Despite being the clear favourite of the race, despite the efforts of his rivals in the closing stages of the 101st edition of the race, there wasn’t much anyone could do against unstoppable Alejandro Valverde.

The Spaniard claimed his third Liège-Bastogne-Liège success by beating to the line Frenchman Julian Alaphilippe and his compatriot Joaquim Rodriguez. A few days after winning the Fleche Wallonne, the 35-year-old wins his 6th Ardennes Classic.

Cloudy conditions welcomed the 200 riders on the Place Saint-Lambert of Liège, all ready to battle it out on the 101st edition of the race. After a fairly fast start and quite a few attempts, it took 31 kilometres for eight men to pull away: Matteo Montaguti Minard (AG2R), Diego Ulissi (Lampre), Otto Vergaerde (Topsport), Clément Chevrier (IAM), Marco Minnaard (Wanty), Anthony Turgis (Cofidis), Cesare Benedetti (Bora Argon) and Rasmus Quaade (Cult).


8 men in the lead

While Reinier Honig tried his best to catch up with the escapees, but never actuallly did, it took quite some time for the pack to react and the gap grew to a maximum 7’45 at km 48. Eventually the riders from Europcar started chasing and reached the top of the first climb of the day, the Côte de La Roche-en-Ardenne with a 5’15 deficit.

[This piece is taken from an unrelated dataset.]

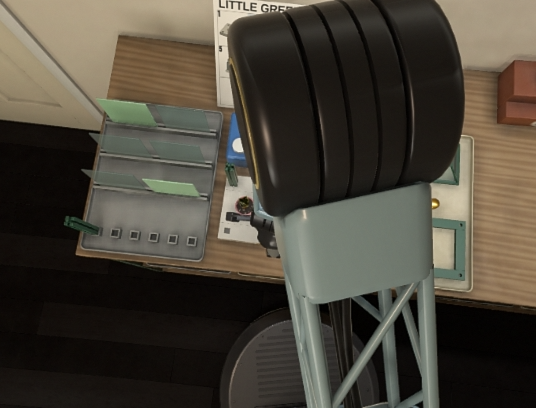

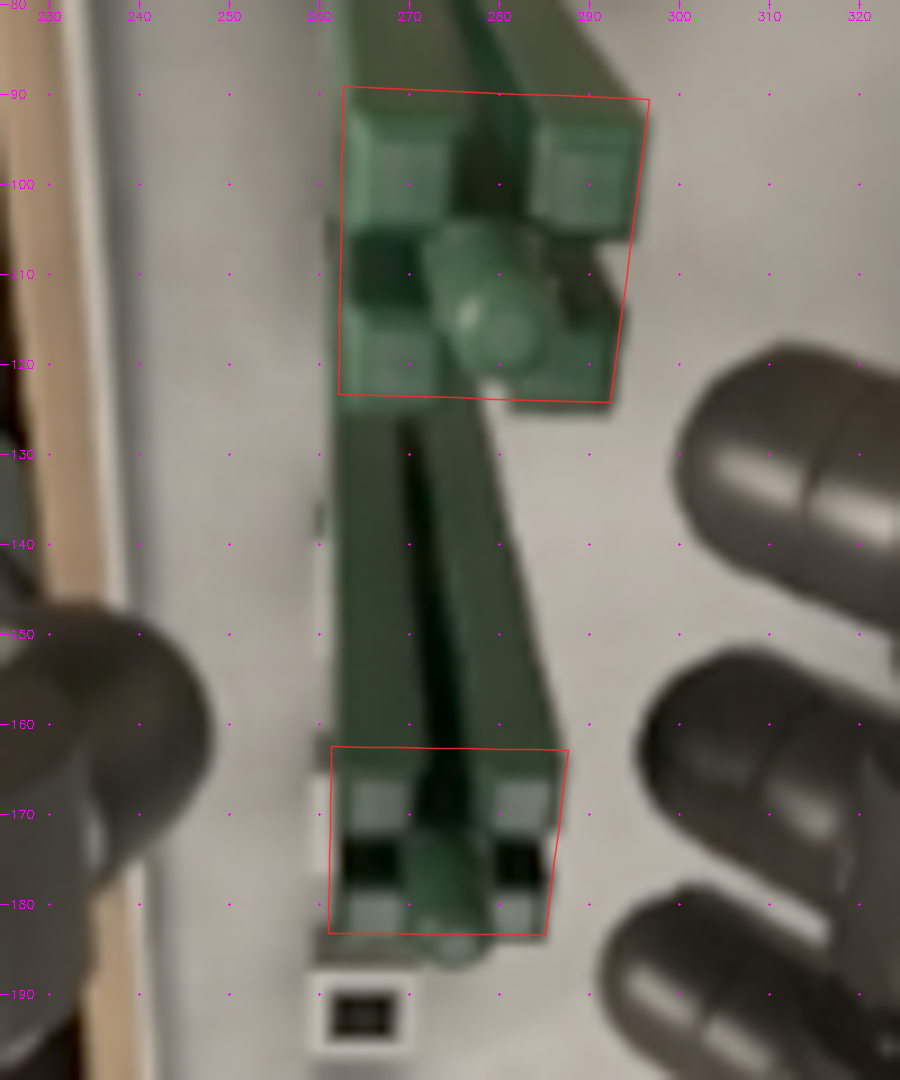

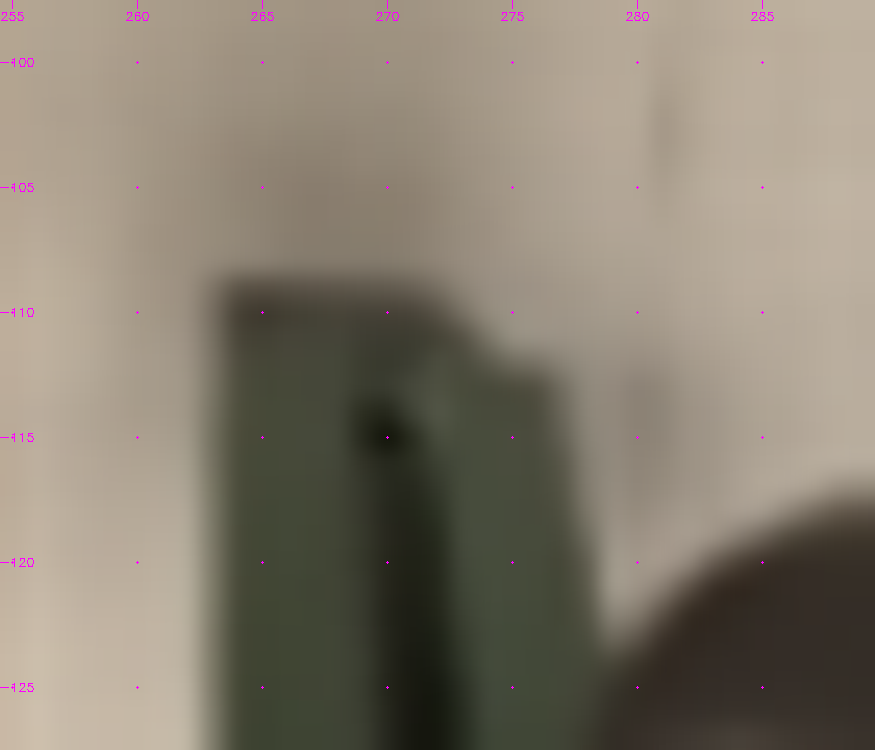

As expected the first round of the big battle took place on the series of climbs with under 100kms to go. After Quaade, Vergaerde and Chevrier where the first to struggle and drop out of the front group, five men remained in the lead going up the Côte de Wanne. These five were caught by Grivko (Astana) and Yates (Orica) going up the Côte de Stockeu but eventually the pack bunched up again just after the summit.

Astana in command

On the third hill, the Côte de la Haute-Levée, it was Tanel Kangert’s turn to give it a go. The Astana rider was soon to be caught by four other men: his team mate Michele Scarponi, Manuele Boaro (Tinkoff-Saxo), Julian Arredondo (Trek) and Chaves (Orica).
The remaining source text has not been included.